At first glance, Antarctica seems inhospitable. Known for howling gales and extremely cold temperatures, the continent is blanketed with a mile-thick ice shelf. Occasional elephant seals and seabirds fleck the glacial shorelines.
Yet dipping below the waves, the Southern Ocean teems with biodiversity: vibrant swaths of sea ice algae and cyanobacteria, swarming krill and crustaceans, bristling kelp forests, gigantic polar sea spiders and sponges, whale pods, and abundant Antarctic fish fauna.

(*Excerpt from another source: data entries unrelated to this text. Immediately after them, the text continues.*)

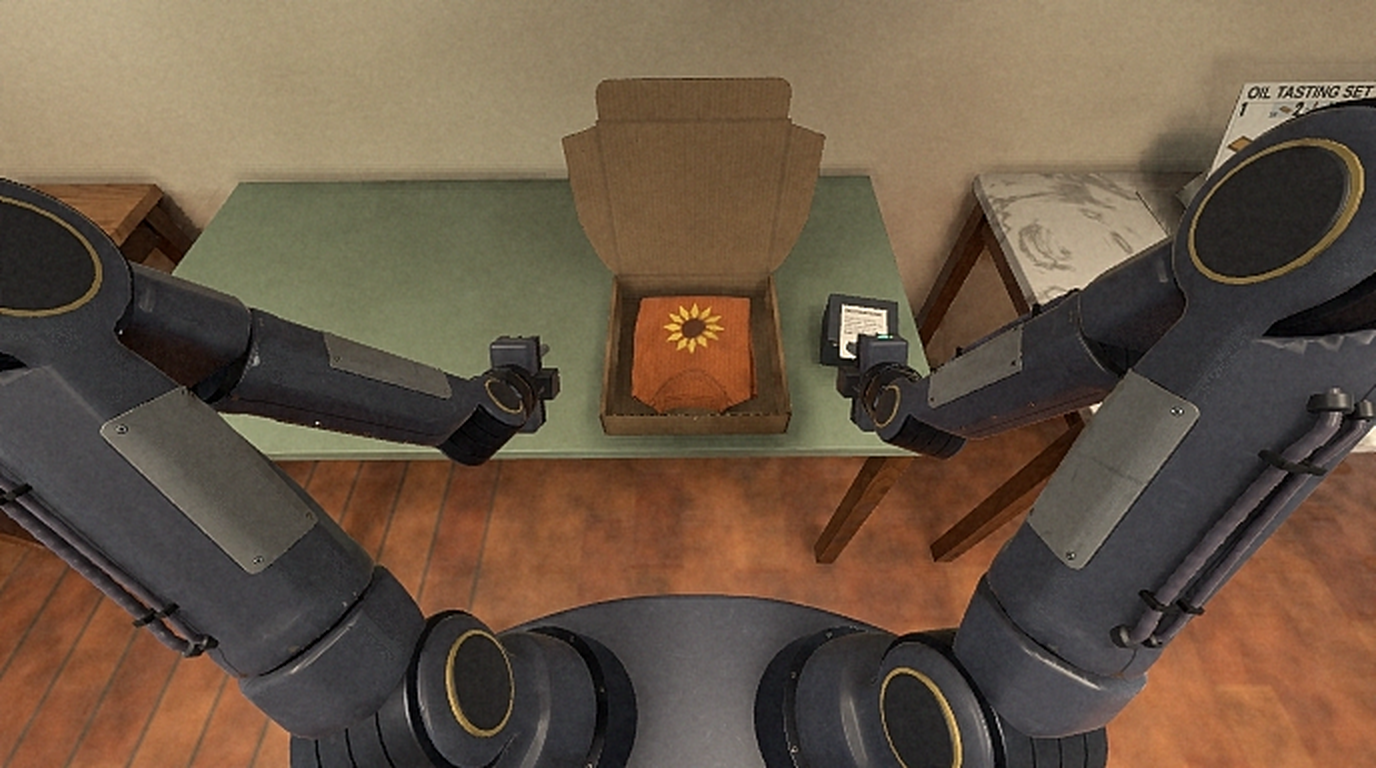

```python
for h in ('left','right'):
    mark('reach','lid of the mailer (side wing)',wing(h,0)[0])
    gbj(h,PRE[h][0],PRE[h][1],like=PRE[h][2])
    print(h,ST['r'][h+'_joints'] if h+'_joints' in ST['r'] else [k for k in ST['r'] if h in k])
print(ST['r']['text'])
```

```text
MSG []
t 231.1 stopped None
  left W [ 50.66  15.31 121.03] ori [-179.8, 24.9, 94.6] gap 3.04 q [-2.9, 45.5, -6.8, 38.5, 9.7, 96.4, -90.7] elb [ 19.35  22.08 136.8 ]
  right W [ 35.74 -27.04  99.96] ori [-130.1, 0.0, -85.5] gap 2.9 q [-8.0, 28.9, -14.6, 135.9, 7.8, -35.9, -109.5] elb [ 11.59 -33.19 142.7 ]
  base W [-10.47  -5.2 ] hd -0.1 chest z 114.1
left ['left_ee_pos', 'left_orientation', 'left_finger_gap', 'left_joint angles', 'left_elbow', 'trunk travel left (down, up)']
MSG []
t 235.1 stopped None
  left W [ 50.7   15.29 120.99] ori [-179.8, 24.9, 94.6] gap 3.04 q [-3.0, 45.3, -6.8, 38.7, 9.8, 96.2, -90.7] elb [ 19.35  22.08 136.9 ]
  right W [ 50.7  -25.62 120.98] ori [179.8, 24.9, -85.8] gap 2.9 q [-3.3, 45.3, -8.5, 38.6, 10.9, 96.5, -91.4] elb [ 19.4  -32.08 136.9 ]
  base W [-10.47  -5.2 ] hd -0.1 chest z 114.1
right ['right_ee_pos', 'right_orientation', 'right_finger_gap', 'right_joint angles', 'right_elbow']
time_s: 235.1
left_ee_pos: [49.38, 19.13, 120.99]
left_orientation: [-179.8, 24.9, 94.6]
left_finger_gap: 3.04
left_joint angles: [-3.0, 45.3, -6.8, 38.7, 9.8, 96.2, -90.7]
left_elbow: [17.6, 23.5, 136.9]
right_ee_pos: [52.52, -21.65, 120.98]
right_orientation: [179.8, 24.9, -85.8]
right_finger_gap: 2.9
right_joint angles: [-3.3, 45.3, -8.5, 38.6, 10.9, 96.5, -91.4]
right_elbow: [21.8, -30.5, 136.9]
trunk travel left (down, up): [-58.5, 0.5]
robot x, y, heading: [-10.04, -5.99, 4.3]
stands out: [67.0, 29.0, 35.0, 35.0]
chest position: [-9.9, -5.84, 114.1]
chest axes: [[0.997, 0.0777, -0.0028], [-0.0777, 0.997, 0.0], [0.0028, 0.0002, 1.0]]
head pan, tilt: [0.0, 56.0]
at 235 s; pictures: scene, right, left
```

These fishes play a vital role in the Southern Ocean’s food web of 9,000 known marine species, yet their subzero haven may be at risk. A 2021 climate analysis posited that by 2050 some areas of the Antarctic continental shelf will be at least 1 degree Celsius warmer.
Researchers from Virginia Tech’s Fralin Biomedical Research Institute at VTC have published a new study in PLOS ONE describing how two species of Antarctic fish – one with hemoglobin in its blood cells and one without – respond to acute thermal stress.
The research team, directed by Virginia Tech Vice President for Health Sciences and Technology Michael Friedlander, observed that both species responded to progressive warming with an elaborate array of behavioral maneuvers, including fanning and splaying their fins, breathing at the surface, startle-like behavior, and transient bouts of alternating movement and rest.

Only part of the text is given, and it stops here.